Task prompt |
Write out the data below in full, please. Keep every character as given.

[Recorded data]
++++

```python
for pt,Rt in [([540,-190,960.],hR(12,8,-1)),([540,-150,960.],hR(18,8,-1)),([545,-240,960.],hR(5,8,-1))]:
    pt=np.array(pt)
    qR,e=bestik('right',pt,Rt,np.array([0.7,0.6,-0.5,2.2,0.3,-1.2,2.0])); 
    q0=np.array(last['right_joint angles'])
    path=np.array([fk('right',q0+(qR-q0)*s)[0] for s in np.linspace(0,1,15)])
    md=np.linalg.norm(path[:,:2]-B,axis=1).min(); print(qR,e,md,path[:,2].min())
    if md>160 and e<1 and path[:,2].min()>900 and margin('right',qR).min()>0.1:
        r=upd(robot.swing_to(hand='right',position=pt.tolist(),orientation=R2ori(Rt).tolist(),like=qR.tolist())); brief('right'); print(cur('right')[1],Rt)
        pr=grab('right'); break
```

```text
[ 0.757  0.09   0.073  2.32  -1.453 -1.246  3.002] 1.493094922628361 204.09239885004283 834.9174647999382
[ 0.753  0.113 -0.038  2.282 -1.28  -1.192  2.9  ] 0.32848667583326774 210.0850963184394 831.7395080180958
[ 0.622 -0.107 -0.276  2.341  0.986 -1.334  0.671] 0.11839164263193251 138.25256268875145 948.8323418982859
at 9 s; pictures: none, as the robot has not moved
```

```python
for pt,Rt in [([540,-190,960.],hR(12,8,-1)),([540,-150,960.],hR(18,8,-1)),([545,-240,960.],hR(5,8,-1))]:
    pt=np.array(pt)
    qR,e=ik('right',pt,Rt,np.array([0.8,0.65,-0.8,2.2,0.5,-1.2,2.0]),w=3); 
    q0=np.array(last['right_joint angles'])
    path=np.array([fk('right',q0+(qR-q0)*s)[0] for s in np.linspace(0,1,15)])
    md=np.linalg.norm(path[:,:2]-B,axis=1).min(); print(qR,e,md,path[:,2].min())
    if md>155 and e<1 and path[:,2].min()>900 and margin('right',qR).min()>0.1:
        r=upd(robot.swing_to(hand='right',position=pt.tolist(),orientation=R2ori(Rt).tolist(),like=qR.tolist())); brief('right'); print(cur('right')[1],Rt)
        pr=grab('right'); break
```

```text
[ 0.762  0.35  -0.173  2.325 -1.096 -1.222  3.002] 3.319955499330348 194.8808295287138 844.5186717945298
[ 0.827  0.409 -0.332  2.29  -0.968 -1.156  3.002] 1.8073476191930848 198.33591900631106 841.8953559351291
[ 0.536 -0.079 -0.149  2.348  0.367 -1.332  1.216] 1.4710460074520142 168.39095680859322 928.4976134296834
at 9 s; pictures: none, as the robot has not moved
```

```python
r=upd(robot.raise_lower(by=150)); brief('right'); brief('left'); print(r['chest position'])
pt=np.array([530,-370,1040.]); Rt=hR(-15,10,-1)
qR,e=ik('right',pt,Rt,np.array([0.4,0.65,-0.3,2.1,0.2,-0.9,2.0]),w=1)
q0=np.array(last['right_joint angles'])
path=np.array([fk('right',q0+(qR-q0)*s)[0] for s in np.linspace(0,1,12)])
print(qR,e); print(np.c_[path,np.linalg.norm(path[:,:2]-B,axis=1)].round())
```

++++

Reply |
```python
for pt,Rt in [([540,-190,960.],hR(12,8,-1)),([540,-150,960.],hR(18,8,-1)),([545,-240,960.],hR(5,8,-1))]:
    pt=np.array(pt)
    qR,e=bestik('right',pt,Rt,np.array([0.7,0.6,-0.5,2.2,0.3,-1.2,2.0])); 
    q0=np.array(last['right_joint angles'])
    path=np.array([fk('right',q0+(qR-q0)*s)[0] for s in np.linspace(0,1,15)])
    md=np.linalg.norm(path[:,:2]-B,axis=1).min(); print(qR,e,md,path[:,2].min())
    if md>160 and e<1 and path[:,2].min()>900 and margin('right',qR).min()>0.1:
        r=upd(robot.swing_to(hand='right',position=pt.tolist(),orientation=R2ori(Rt).tolist(),like=qR.tolist())); brief('right'); print(cur('right')[1],Rt)
        pr=grab('right'); break
```

```text
[ 0.757  0.09   0.073  2.32  -1.453 -1.246  3.002] 1.493094922628361 204.09239885004283 834.9174647999382
[ 0.753  0.113 -0.038  2.282 -1.28  -1.192  2.9  ] 0.32848667583326774 210.0850963184394 831.7395080180958
[ 0.622 -0.107 -0.276  2.341  0.986 -1.334  0.671] 0.11839164263193251 138.25256268875145 948.8323418982859
at 9 s; pictures: none, as the robot has not moved
```

```python
for pt,Rt in [([540,-190,960.],hR(12,8,-1)),([540,-150,960.],hR(18,8,-1)),([545,-240,960.],hR(5,8,-1))]:
    pt=np.array(pt)
    qR,e=ik('right',pt,Rt,np.array([0.8,0.65,-0.8,2.2,0.5,-1.2,2.0]),w=3); 
    q0=np.array(last['right_joint angles'])
    path=np.array([fk('right',q0+(qR-q0)*s)[0] for s in np.linspace(0,1,15)])
    md=np.linalg.norm(path[:,:2]-B,axis=1).min(); print(qR,e,md,path[:,2].min())
    if md>155 and e<1 and path[:,2].min()>900 and margin('right',qR).min()>0.1:
        r=upd(robot.swing_to(hand='right',position=pt.tolist(),orientation=R2ori(Rt).tolist(),like=qR.tolist())); brief('right'); print(cur('right')[1],Rt)
        pr=grab('right'); break
```

```text
[ 0.762  0.35  -0.173  2.325 -1.096 -1.222  3.002] 3.319955499330348 194.8808295287138 844.5186717945298
[ 0.827  0.409 -0.332  2.29  -0.968 -1.156  3.002] 1.8073476191930848 198.33591900631106 841.8953559351291
[ 0.536 -0.079 -0.149  2.348  0.367 -1.332  1.216] 1.4710460074520142 168.39095680859322 928.4976134296834
at 9 s; pictures: none, as the robot has not moved
```

```python
r=upd(robot.raise_lower(by=150)); brief('right'); brief('left'); print(r['chest position'])
pt=np.array([530,-370,1040.]); Rt=hR(-15,10,-1)
qR,e=ik('right',pt,Rt,np.array([0.4,0.65,-0.3,2.1,0.2,-0.9,2.0]),w=1)
q0=np.array(last['right_joint angles'])
path=np.array([fk('right',q0+(qR-q0)*s)[0] for s in np.linspace(0,1,12)])
print(qR,e); print(np.c_[path,np.linalg.norm(path[:,:2]-B,axis=1)].round())
```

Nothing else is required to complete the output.